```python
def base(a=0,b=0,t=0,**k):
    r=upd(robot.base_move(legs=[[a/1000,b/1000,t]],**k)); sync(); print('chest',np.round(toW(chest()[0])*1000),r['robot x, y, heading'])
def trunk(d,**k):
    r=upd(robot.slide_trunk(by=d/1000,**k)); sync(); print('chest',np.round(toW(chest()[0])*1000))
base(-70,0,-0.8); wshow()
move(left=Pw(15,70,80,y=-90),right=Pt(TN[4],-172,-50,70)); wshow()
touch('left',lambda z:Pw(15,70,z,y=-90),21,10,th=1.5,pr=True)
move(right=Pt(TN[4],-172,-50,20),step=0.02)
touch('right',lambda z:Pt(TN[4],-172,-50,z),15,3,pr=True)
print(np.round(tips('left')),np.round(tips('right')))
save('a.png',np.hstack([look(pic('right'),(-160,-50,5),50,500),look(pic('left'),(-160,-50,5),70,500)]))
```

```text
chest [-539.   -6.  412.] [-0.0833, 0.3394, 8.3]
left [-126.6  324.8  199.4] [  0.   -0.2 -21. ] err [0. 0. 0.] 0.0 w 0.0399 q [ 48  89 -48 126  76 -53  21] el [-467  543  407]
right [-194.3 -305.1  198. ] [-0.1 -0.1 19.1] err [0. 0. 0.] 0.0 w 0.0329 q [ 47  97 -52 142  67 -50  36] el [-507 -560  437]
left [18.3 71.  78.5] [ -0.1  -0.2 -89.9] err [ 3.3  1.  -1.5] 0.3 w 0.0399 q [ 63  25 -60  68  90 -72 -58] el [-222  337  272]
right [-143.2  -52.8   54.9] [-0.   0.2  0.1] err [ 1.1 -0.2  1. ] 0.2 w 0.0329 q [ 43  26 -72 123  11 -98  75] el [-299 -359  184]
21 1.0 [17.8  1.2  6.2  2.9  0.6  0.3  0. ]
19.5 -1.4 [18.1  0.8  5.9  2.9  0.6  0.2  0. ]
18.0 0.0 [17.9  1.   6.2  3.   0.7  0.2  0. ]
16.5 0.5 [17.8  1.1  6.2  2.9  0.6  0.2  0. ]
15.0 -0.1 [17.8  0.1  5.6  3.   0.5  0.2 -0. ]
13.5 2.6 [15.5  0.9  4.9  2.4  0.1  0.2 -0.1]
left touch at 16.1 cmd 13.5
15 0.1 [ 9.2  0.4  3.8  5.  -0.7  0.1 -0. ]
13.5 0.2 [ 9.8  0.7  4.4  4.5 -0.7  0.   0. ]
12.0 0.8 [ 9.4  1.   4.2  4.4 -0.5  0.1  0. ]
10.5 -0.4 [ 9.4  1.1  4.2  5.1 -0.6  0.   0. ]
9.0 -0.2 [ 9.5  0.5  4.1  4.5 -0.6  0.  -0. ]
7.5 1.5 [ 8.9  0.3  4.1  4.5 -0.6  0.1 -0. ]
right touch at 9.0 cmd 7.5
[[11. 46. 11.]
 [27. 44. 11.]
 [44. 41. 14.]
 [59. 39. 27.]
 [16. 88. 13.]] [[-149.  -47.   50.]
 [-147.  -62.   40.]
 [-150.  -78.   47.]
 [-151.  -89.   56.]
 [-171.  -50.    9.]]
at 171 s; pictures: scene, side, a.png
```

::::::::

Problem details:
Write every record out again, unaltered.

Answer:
```python
def base(a=0,b=0,t=0,**k):
    r=upd(robot.base_move(legs=[[a/1000,b/1000,t]],**k)); sync(); print('chest',np.round(toW(chest()[0])*1000),r['robot x, y, heading'])
def trunk(d,**k):
    r=upd(robot.slide_trunk(by=d/1000,**k)); sync(); print('chest',np.round(toW(chest()[0])*1000))
base(-70,0,-0.8); wshow()
move(left=Pw(15,70,80,y=-90),right=Pt(TN[4],-172,-50,70)); wshow()
touch('left',lambda z:Pw(15,70,z,y=-90),21,10,th=1.5,pr=True)
move(right=Pt(TN[4],-172,-50,20),step=0.02)
touch('right',lambda z:Pt(TN[4],-172,-50,z),15,3,pr=True)
print(np.round(tips('left')),np.round(tips('right')))
save('a.png',np.hstack([look(pic('right'),(-160,-50,5),50,500),look(pic('left'),(-160,-50,5),70,500)]))
```

```text
chest [-539.   -6.  412.] [-0.0833, 0.3394, 8.3]
left [-126.6  324.8  199.4] [  0.   -0.2 -21. ] err [0. 0. 0.] 0.0 w 0.0399 q [ 48  89 -48 126  76 -53  21] el [-467  543  407]
right [-194.3 -305.1  198. ] [-0.1 -0.1 19.1] err [0. 0. 0.] 0.0 w 0.0329 q [ 47  97 -52 142  67 -50  36] el [-507 -560  437]
left [18.3 71.  78.5] [ -0.1  -0.2 -89.9] err [ 3.3  1.  -1.5] 0.3 w 0.0399 q [ 63  25 -60  68  90 -72 -58] el [-222  337  272]
right [-143.2  -52.8   54.9] [-0.   0.2  0.1] err [ 1.1 -0.2  1. ] 0.2 w 0.0329 q [ 43  26 -72 123  11 -98  75] el [-299 -359  184]
21 1.0 [17.8  1.2  6.2  2.9  0.6  0.3  0. ]
19.5 -1.4 [18.1  0.8  5.9  2.9  0.6  0.2  0. ]
18.0 0.0 [17.9  1.   6.2  3.   0.7  0.2  0. ]
16.5 0.5 [17.8  1.1  6.2  2.9  0.6  0.2  0. ]
15.0 -0.1 [17.8  0.1  5.6  3.   0.5  0.2 -0. ]
13.5 2.6 [15.5  0.9  4.9  2.4  0.1  0.2 -0.1]
left touch at 16.1 cmd 13.5
15 0.1 [ 9.2  0.4  3.8  5.  -0.7  0.1 -0. ]
13.5 0.2 [ 9.8  0.7  4.4  4.5 -0.7  0.   0. ]
12.0 0.8 [ 9.4  1.   4.2  4.4 -0.5  0.1  0. ]
10.5 -0.4 [ 9.4  1.1  4.2  5.1 -0.6  0.   0. ]
9.0 -0.2 [ 9.5  0.5  4.1  4.5 -0.6  0.  -0. ]
7.5 1.5 [ 8.9  0.3  4.1  4.5 -0.6  0.1 -0. ]
right touch at 9.0 cmd 7.5
[[11. 46. 11.]
 [27. 44. 11.]
 [44. 41. 14.]
 [59. 39. 27.]
 [16. 88. 13.]] [[-149.  -47.   50.]
 [-147.  -62.   40.]
 [-150.  -78.   47.]
 [-151.  -89.   56.]
 [-171.  -50.    9.]]
at 171 s; pictures: scene, side, a.png
```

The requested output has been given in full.